Improving the representation of end-use energy efficiency, and of the effects of policies and programs to promote it, is an emergent priority for electricity load forecasting models and methods. This paper describes a “hybrid” load forecasting approach combining econometric and technological elements that is designed to meet this need, in a novel application to long-run electric power transmission planning in the western United States. A twenty-year load forecast incorporating significant increases in energy-efficiency programs and policies across multiple locations was developed in order to assess the potential of efficiency to reduce load growth and requirements for expanded transmission capacity.
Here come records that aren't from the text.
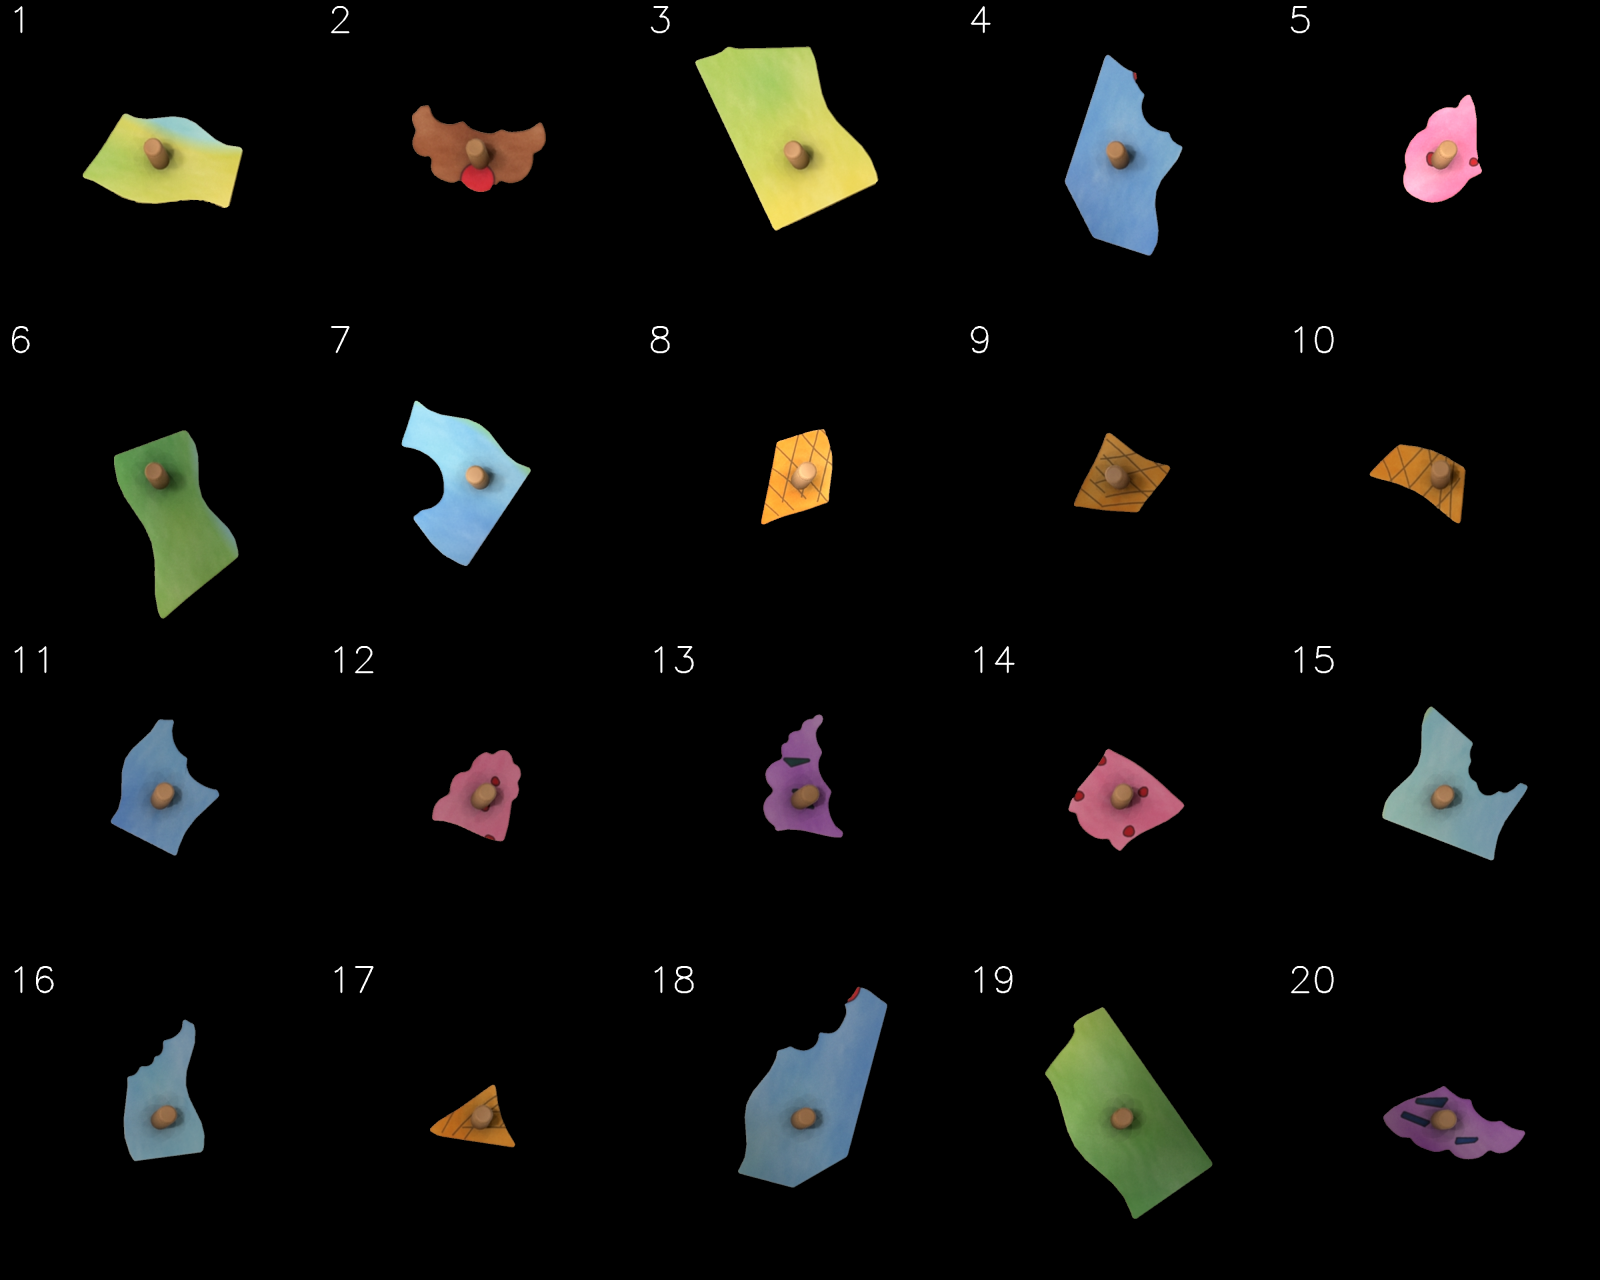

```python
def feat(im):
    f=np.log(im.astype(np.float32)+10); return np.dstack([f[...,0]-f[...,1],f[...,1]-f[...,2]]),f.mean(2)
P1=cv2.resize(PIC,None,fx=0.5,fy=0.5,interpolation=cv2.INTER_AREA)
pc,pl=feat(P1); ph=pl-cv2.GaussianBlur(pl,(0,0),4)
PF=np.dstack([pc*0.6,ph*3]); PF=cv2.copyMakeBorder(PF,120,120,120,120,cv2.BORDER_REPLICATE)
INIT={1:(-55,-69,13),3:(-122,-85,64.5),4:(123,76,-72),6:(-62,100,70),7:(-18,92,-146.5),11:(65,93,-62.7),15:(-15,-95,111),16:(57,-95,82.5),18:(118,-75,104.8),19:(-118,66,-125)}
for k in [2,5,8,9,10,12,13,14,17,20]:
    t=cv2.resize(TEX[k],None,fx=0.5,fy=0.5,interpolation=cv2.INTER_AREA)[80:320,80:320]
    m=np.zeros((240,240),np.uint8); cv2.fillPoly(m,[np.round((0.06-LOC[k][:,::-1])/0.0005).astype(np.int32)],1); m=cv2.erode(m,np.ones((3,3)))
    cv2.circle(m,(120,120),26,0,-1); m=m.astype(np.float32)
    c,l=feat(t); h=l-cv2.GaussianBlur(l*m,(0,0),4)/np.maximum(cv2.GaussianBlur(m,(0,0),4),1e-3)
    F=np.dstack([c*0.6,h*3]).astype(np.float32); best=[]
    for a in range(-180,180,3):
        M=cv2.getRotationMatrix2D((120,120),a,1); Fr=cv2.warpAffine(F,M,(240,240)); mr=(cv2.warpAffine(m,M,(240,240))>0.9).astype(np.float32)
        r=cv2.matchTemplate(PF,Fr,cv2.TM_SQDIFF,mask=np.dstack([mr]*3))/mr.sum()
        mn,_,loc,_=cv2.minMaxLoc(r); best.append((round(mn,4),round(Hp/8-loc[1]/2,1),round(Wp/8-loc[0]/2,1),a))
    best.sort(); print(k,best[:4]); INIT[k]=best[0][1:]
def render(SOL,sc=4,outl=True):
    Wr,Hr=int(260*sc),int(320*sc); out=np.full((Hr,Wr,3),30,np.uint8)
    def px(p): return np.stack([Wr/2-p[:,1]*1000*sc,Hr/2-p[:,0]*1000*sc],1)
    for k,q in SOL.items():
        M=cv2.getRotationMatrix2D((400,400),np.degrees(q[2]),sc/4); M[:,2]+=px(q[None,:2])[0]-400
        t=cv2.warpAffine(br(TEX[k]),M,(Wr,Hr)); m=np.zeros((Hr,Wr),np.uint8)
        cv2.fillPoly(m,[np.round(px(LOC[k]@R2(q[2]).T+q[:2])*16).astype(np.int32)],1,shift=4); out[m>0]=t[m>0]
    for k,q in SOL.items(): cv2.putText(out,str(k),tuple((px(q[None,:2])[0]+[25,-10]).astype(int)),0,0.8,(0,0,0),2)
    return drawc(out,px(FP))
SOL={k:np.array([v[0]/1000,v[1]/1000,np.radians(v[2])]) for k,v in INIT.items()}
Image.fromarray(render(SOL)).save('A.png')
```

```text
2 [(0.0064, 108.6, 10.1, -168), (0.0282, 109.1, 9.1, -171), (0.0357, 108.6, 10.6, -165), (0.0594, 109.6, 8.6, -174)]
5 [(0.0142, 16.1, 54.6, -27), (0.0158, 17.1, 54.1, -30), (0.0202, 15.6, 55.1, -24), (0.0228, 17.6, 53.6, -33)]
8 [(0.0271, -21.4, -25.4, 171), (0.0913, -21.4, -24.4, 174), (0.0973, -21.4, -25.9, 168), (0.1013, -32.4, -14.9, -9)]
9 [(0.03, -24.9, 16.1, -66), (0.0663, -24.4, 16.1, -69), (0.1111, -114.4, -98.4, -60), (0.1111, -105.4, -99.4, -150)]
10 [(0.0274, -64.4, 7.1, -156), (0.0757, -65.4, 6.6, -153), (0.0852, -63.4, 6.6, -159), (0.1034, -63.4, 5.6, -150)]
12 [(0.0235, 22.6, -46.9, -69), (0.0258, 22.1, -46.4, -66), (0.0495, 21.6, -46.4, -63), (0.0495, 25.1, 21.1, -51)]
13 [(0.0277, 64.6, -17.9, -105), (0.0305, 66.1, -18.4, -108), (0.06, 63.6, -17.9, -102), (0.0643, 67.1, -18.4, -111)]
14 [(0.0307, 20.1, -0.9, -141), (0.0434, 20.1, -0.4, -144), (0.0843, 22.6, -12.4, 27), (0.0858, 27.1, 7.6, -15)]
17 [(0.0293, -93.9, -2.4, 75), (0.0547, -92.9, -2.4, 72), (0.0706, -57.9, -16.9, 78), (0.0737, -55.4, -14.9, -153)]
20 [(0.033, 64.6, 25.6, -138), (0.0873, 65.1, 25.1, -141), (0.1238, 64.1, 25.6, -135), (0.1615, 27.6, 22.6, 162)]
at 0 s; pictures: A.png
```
Load forecasting and transmission planning background is summarized, the theoretical and empirical aspects of the hybrid methodology described, and the assumptions, structure, data development, and results of the aggressive efficiency scenario are presented. The analysis shows that substantial electricity savings are possible in this scenario in most residential and commercial end-uses, and in the industrial sector, with magnitudes depending upon the specific end-use as well as upon the geographic location of the utility or other entity providing the electricity.

Suggested Citation

  • Sanstad, Alan H. & McMenamin, Stuart & Sukenik, Andrew & Barbose, Galen L. & Goldman, Charles A., 2014. "Modeling an aggressive energy-efficiency scenario in long-range load forecasting for electric power transmission planning," Applied Energy, Elsevier, vol. 128(C), pages 265-276.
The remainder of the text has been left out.